Estimation of Distribution Algorithms (EDAs) are a set of algorithms in the Evolutionary Computation (EC) field characterized by the use of explicit probability distributions in optimization. Contrarily to other EC techniques such as the broadly known Genetic Algorithms (GAs) in EDAs, the crossover and mutation operators are substituted by the sampling of a distribution previously learnt from the selected individuals. EDAs have experienced a high development that has transformed them into an established discipline within the EC field. This book attracts the interest of new researchers in the EC field as well as in other optimization disciplines, and that it becomes a reference for all of us working on this topic. The twelve chapters of this book can be divided into those that endeavor to set a sound theoretical basis for EDAs, those that broaden the methodology of EDAs and finally those that have an applied objective.

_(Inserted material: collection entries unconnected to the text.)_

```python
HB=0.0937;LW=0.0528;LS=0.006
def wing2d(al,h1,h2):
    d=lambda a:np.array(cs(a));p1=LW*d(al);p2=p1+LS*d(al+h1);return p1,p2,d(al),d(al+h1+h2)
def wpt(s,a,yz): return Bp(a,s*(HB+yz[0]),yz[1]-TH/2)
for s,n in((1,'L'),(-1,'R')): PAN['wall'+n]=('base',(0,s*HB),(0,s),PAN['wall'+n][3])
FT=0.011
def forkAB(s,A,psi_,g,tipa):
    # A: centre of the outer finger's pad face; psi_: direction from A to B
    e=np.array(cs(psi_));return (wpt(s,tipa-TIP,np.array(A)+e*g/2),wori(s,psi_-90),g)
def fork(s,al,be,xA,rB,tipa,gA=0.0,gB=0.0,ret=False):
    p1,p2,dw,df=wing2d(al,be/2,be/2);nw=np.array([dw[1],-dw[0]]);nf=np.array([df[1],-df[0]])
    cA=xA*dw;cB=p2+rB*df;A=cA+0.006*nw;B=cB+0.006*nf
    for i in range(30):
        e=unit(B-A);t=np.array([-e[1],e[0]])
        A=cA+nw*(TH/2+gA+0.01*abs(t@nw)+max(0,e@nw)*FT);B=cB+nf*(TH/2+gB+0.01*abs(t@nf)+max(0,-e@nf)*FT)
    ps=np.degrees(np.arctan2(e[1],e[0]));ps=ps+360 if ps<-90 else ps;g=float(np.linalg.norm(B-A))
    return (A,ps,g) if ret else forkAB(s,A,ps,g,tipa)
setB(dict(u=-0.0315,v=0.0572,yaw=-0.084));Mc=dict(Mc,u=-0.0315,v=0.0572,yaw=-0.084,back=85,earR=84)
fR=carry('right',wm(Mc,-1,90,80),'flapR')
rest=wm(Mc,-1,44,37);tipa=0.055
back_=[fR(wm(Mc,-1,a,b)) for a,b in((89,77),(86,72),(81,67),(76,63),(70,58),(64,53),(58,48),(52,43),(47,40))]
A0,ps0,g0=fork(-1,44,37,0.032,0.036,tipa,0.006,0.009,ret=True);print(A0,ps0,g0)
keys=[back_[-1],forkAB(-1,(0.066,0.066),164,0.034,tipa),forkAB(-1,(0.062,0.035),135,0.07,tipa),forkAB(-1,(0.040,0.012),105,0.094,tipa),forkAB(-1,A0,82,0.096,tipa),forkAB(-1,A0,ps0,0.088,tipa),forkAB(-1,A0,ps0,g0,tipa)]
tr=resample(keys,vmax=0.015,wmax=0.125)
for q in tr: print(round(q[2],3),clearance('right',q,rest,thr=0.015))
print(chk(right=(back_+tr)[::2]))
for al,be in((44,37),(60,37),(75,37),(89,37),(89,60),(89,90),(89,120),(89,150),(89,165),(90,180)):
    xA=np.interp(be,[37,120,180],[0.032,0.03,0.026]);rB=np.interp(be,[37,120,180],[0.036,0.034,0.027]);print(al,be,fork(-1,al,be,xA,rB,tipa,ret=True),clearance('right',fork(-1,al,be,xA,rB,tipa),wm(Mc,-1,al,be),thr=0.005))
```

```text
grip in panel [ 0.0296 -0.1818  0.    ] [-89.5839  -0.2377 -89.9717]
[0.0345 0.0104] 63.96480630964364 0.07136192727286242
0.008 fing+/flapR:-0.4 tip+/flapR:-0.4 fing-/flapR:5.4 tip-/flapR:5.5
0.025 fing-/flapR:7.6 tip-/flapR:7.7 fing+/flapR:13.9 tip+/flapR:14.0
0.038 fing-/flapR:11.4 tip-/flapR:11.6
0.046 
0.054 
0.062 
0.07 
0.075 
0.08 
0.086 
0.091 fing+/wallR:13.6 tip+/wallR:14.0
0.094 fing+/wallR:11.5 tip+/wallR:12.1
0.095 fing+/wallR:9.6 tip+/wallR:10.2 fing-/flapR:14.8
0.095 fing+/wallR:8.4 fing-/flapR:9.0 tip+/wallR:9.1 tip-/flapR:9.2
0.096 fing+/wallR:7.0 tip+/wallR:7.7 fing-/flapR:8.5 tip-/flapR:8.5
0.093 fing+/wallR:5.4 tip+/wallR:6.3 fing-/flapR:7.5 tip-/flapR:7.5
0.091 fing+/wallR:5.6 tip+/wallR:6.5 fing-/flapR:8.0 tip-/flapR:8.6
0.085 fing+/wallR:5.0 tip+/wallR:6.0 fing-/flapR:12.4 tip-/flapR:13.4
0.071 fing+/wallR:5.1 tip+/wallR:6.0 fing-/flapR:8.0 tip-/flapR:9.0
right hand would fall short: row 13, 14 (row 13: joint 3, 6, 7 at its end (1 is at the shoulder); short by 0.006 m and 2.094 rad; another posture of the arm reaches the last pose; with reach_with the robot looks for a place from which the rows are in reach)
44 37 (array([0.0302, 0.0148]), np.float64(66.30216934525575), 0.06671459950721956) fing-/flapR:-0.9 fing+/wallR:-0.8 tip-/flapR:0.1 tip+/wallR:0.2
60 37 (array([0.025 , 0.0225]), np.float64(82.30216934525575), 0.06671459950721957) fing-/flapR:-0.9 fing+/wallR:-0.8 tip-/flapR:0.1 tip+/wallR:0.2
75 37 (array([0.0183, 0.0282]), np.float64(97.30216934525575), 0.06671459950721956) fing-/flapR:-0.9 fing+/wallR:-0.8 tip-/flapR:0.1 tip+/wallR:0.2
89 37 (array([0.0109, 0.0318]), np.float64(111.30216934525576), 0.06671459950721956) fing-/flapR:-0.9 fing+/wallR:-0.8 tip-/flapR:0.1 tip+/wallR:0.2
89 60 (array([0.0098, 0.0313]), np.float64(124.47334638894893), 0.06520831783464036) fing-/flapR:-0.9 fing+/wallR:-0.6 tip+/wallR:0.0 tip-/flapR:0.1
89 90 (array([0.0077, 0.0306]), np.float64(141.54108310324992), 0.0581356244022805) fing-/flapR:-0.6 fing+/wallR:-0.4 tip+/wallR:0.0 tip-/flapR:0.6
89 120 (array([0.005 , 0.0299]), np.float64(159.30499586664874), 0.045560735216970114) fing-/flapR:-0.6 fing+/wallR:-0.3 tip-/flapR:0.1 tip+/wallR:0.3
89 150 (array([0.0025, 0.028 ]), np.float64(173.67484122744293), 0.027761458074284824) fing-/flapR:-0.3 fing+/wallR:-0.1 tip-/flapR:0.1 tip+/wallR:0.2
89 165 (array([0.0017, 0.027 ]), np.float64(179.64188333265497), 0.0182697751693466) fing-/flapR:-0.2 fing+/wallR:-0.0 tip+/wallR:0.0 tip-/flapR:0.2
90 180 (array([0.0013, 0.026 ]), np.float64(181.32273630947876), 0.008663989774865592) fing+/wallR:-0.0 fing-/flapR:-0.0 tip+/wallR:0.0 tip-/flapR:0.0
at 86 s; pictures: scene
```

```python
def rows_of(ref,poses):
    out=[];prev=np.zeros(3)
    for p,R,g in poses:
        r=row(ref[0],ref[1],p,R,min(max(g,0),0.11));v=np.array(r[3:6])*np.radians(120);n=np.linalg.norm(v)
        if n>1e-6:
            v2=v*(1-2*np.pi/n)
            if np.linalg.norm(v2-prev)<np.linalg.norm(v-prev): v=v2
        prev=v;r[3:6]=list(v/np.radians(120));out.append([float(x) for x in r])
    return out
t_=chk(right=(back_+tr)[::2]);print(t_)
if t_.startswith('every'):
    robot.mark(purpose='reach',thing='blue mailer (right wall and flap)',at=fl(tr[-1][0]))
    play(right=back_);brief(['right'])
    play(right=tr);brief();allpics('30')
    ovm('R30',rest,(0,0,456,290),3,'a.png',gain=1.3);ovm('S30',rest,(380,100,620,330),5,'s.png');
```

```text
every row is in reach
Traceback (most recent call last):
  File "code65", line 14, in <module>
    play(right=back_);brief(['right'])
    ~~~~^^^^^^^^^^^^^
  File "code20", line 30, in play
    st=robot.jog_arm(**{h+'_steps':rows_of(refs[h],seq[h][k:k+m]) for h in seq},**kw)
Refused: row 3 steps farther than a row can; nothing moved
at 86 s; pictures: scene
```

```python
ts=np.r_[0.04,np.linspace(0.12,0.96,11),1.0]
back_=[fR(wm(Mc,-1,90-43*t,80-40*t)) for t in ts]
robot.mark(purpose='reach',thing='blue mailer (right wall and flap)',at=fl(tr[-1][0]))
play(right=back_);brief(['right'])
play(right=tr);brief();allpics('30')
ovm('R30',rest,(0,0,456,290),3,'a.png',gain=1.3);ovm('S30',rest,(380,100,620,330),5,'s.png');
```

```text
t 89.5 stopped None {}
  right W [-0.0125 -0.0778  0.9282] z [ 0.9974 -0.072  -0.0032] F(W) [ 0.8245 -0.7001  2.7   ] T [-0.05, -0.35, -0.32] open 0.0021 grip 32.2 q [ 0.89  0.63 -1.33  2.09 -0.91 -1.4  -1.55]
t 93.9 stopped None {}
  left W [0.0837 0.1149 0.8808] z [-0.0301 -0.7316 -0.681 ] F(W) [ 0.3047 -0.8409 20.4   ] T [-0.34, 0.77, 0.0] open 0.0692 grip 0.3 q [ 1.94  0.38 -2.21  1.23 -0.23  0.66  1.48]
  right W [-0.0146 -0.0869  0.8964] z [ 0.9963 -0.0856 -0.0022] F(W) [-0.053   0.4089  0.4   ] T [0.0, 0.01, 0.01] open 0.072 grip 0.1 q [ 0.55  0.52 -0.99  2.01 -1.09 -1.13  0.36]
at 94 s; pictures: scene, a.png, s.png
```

Book Synopsis Towards a New Evolutionary Computation by : Jose A. Lozano

Download or read book Towards a New Evolutionary Computation written by Jose A. Lozano and published by Springer. This book was released on 2006-01-21 with total page 306 pages. Available in PDF, EPUB and Kindle. Book excerpt: Estimation of Distribution Algorithms (EDAs) are a set of algorithms in the Evolutionary Computation (EC) field characterized by the use of explicit probability distributions in optimization. Contrarily to other EC techniques such as the broadly known Genetic Algorithms (GAs) in EDAs, the crossover and mutation operators are substituted by the sampling of a distribution previously learnt from the selected individuals. EDAs have experienced a high development that has transformed them into an established discipline within the EC field. This book attracts the interest of new researchers in the EC field as well as in other optimization disciplines, and that it becomes a reference for all of us working on this topic. The twelve chapters of this book can be divided into those that endeavor to set a sound theoretical basis for EDAs, those that broaden the methodology of EDAs and finally those that have an applied objective.


Design by Evolution

Design by Evolution

Author: Philip F. Hingston

Publisher: Springer Science & Business Media

Published: 2008-09-30

Total Pages: 346

ISBN-13: 3540741119

DOWNLOAD EBOOK

Evolution is Nature’s design process. The natural world is full of wonderful examples of its successes, from engineering design feats such as powered flight, to the design of complex optical systems such as the mammalian eye, to the merely stunningly beautiful designs of orchids or birds of paradise. With increasing computational power, we are now able to simulate this process with greater fidelity, combining complex simulations with high-performance evolutionary algorithms to tackle problems that used to be impractical. This book showcases the state of the art in evolutionary algorithms for design. The chapters are organized by experts in the following fields: evolutionary design and "intelligent design" in biology, art, computational embryogeny, and engineering. The book will be of interest to researchers, practitioners and graduate students in natural computing, engineering design, biology and the creative arts.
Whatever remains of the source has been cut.